Early neurotoxic effects of inhalation exposure to aluminum and/or manganese assessed by serum levels of phospholipid-binding Clara cells protein.

Little is known on the disturbances of lung epithelium function in aluminum casting smelters and shipyard welders exposed by inhalation to irritant occupational pollutants, dust and fumes. The exact mechanism of aluminum and manganese toxicity is not known, but it is thought that they may potentiate oxidative and inflammatory stress, leading to impaired neurological function. The aim of the study was to investigate the subclinical effects of aluminum and manganese exposure on the nervous system and to assess their relationship to the biomarkers of exposure and effect in workers exposed to neurotoxic fumes. The relationship between the neurological and respiratory effects was investigated in 50 workers at aluminum casting smelters exposed to x(GM) = 0.29 Al(2)O(3) mg m(-3), and 59 shipyard welders exposed to x(GM) = 0.16 Mn mg m(-3), and the reference group. Serum anti-inflammatory, phospholipid-binding Clara cell protein (CC16) as a peripheral marker of the bronchiolar epithelium function measured. The lowest CC16 concentrations were found in workers showing subjective CNS symptoms and abnormal neurophysiological findings: EEG and visual evoked potentials. A strong inverse relationship was found between serum Al (Al-S) and CC16 concentrations (p = 0.006). Younger smelter workers and welders, with a shorter exposure duration, presented a higher number of VEPs than the workers employed for a longer period of time.
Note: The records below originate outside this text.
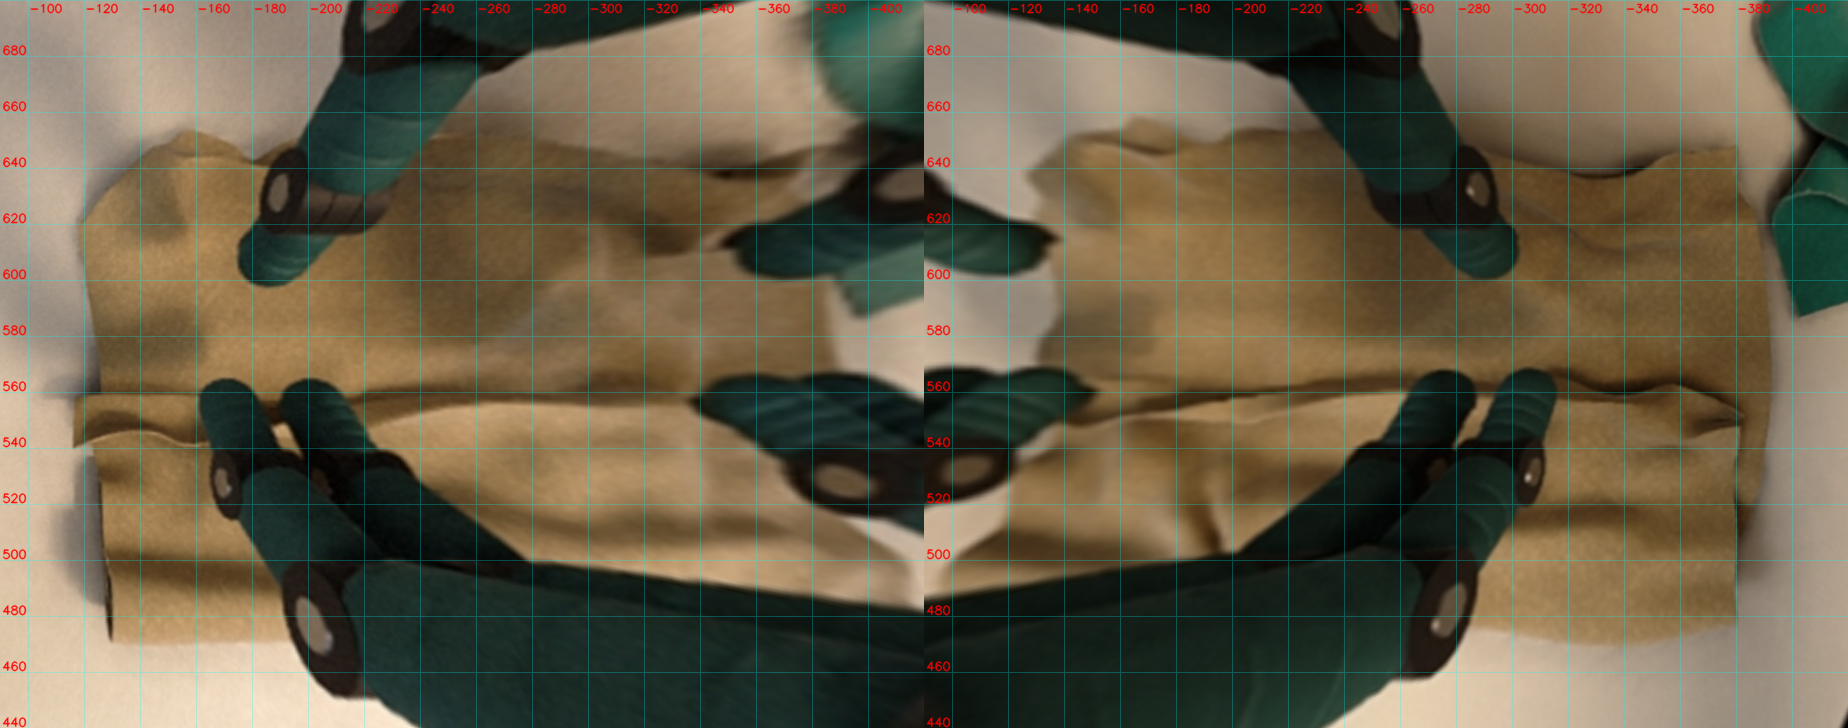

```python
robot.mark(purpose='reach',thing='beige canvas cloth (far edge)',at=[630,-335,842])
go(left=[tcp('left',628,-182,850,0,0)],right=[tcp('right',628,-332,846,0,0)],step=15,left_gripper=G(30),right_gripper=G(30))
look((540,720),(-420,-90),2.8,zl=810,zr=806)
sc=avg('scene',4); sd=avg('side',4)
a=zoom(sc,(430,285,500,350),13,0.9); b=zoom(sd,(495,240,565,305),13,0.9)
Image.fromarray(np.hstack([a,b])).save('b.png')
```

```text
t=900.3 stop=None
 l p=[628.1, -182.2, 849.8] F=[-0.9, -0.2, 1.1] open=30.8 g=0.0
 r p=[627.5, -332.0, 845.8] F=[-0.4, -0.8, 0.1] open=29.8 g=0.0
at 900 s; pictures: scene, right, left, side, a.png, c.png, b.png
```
The sub-clinical neurological symptoms (VEP) and low CC16 level can be associated with an internalization of Al ions with lipid fractions of the lung epithelium, which in turn may help Al ions overcome the blood-brain barrier. The inhibited secretion of anti-inflammatory Clara cell protein and low respiratory performance in younger Mn welders was found to enhance subclinical neurotoxic symptoms, especially VEPs, related to exposure to airborne Mn and Mn-B.